Irans neuer Außenminister, Hussein Amir Abdollahian, erklärte im Dezember, das wichtigste Thema sei, eine Situation zu schaffen, die einen einfachen Verkauf iranischen Öls ohne Hindernisse ermögliche. Beobachtern zufolge dürfte Iran nach einer Sanktionslockerung recht kurzfristig seine Ölausfuhren auf über 2 Millionen bpd ausweiten und könnte 2023 neue Höchstmarken erreichen. Iranischen Pressemeldungen zufolge versucht Iran derzeit, die Ängste möglicher Ölkunden vor US-Sanktionen durch sehr hohe Preisnachlässe zu überwinden.

Die Notwendigkeit, wieder höhere Exporterlöse zu erwirtschaften, lässt ein Scheitern der weiterhin sehr zähen Verhandlungen als eher unwahrscheinlich erscheinen. Iran wird auf seine Forderungen nach vollständiger Zurücknahme der Trump-Sanktionen sowie nach belastbaren Garantien und einem Verifizierungssystem vermutlich verzichten müssen. Die USA und die E3-Länder (Vereinigtes Königreich, Frankreich, Deutschland) dürften ihre Vorstellungen hinsichtlich einer substanziellen Erweiterung/Modifizierung des Atomabkommens nicht realisieren können.

Alle Parteien scheinen bereit zu sein, "Maximalpositionen" aufzugeben und gesichtswahrende Lösungen anzustreben. Dennoch ist ein Scheitern der Verhandlungen nicht auszuschließen.

Geschrumpfte Wirtschaft zeigt Resilienz

Die US-Sanktionspolitik hat Irans BIP zwar deutlich schrumpfen lassen, aber ein Kollaps der Wirtschaft steht nicht bevor.
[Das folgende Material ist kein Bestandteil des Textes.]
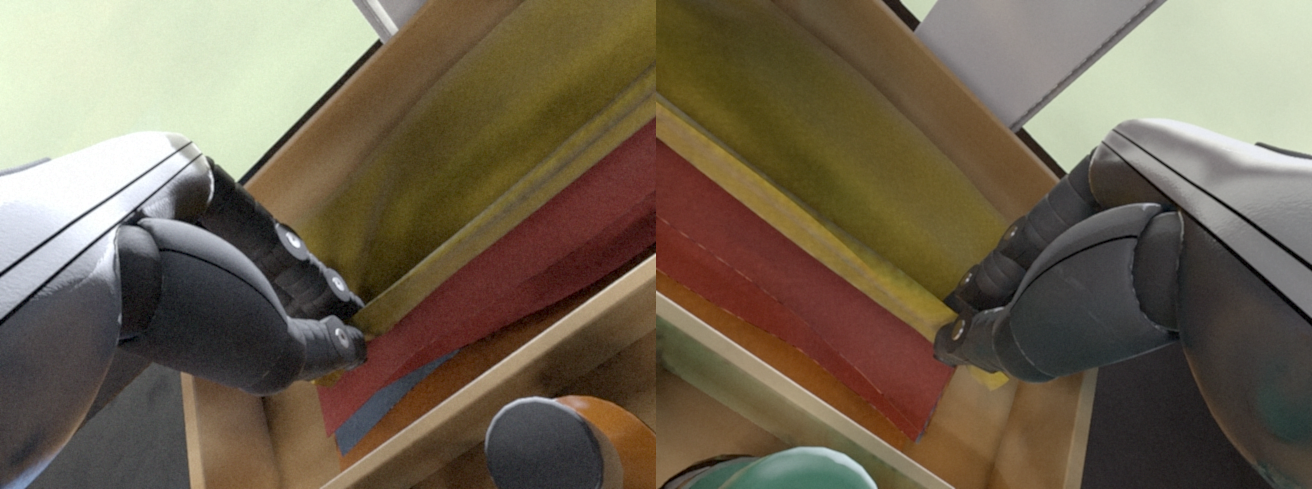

Gemäß Statistikamt ist das BIP zwischen 2017/2018 und 2019/2020 um real 11 Prozent geschrumpft. Es folgte 2020/2021 ein Plus von 1 Prozent.
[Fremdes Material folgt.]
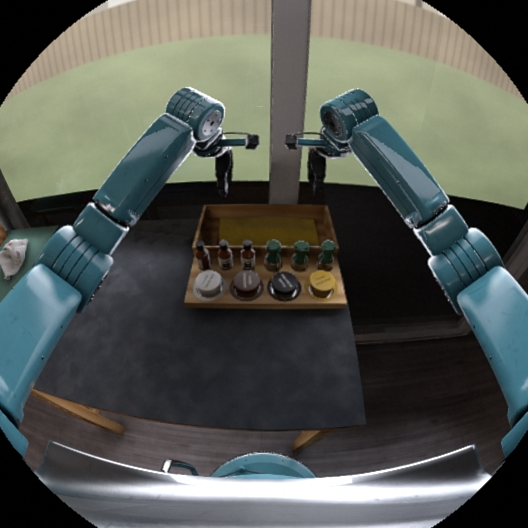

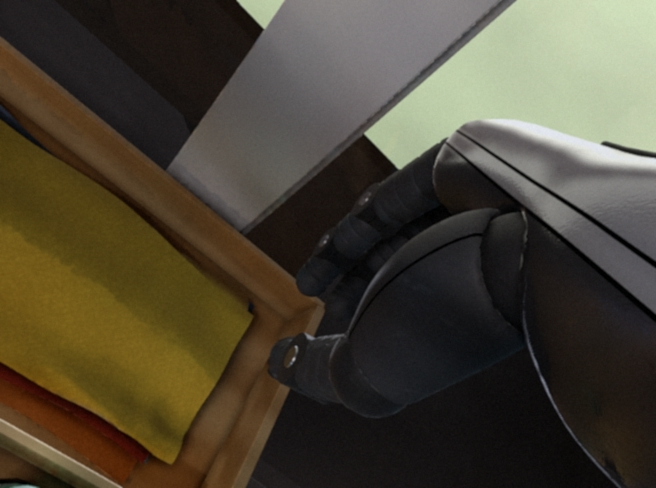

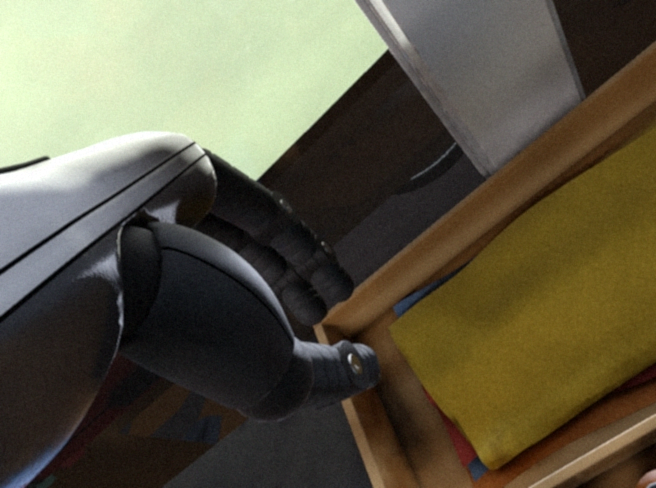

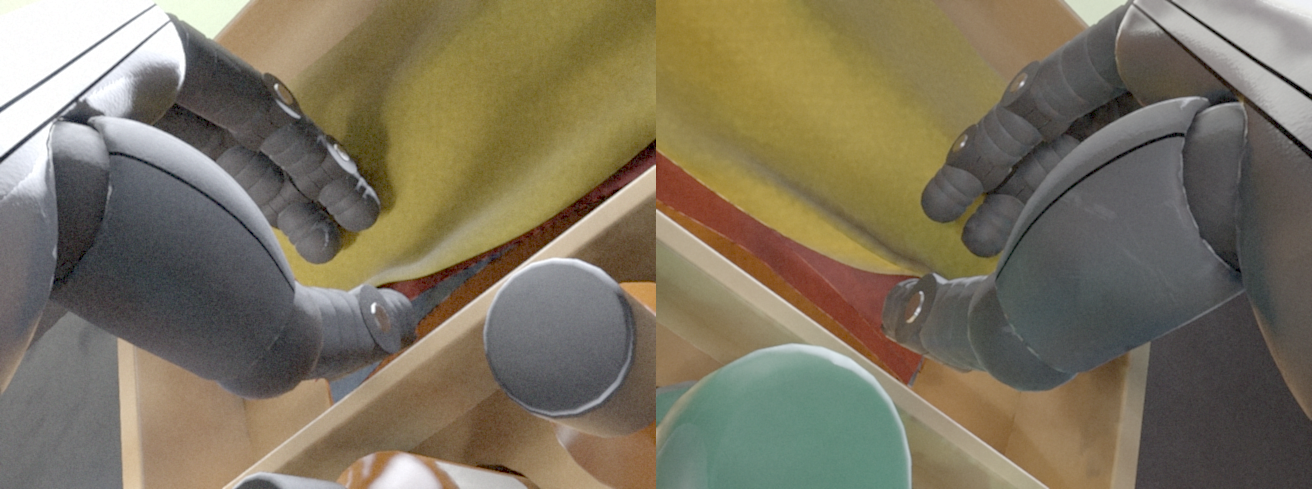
Für das 1. Halbjahr 2021/2022 (21. März bis 20. September 2021) weist die Behörde ein BIP-Wachstum gegenüber der entsprechenden Vorjahresperiode um 5,9 Prozent aus. Das kräftige Wachstum wurde vor allem durch den Öl- und Gassektor verursacht, der um 18,3 Prozent zulegen konnte. Die verarbeitende Industrie expandierte um 3,8 Prozent, der Dienstleistungssektor um 4,8 Prozent. Der private Konsum soll um 12 Prozent gestiegen sein, die Bruttoanlageinvestitionen um 5,4 Prozent. Auch wenn berechtigte Zweifel an der Validität der Daten bestehen, die Talfahrt der Wirtschaft scheint vorerst gestoppt.
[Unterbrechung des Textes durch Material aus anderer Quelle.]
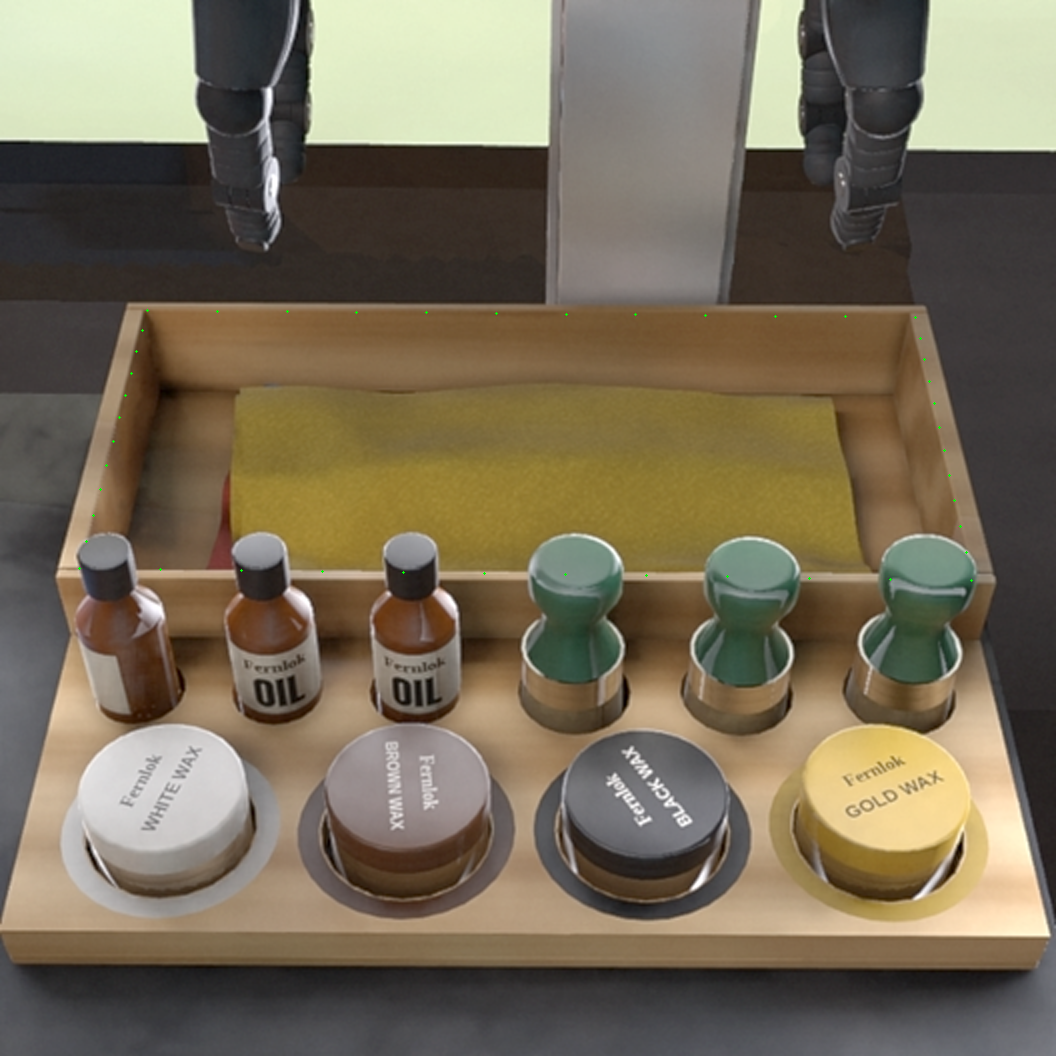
Die iranische Zentralbank stellt eigene Berechnungen zur BIP-Entwicklung an. Es gibt teilweise erhebliche Abweichungen zu den Daten der Statistikbehörde, aber der Wachstumstrend wird grundsätzlich bestätigt. Nach Zentralbankangaben stieg das BIP im 1. Halbjahr 2021/2022 lediglich um 4 Prozent. Für den Öl- und Gassektor wird ein Zuwachs von 15,1 Prozent ausgewiesen. Die verarbeitende Industrie expandierte um 1,9 Prozent, das Dienstleistungsgewerbe um 5,7 Prozent.

Noch keine neue Coronawelle

Die Coronaepidemie hat der sanktionsbedingt schon zuvor geschrumpften Wirtschaft nur begrenzt zusätzlichen Schaden zugefügt. Mit Beschränkungen für die Wirtschaft und das öffentliche Leben wird zurückhaltend umgegangen. Auch in Iran ist die Omikron-Variante mittlerweile angekommen. Die offiziellen Zahlen zeigen aber noch keine neue Infektionswelle. Die 7-Tage-Inzidenz pro 100.000 Einwohner erreichte im August 2021 mit über 330 ihren Höchststand und liegt aktuell bei 14 (Stand: 4. Januar 2022).

Insgesamt 120,4 Millionen Impfdosen wurden bislang verabreicht (vor allem Sinopharm). Etwa 62 Prozent der 84 Millionen-Bevölkerung (entspricht 52,1 Millionen) sind vollständig geimpft, davon 8,4 Millionen schon geboostert. Rund 8 Millionen haben bislang nur eine Erstimpfung. Ein Großteil der noch nicht Geimpften dürfte zur Gruppe der Genesenen gehören.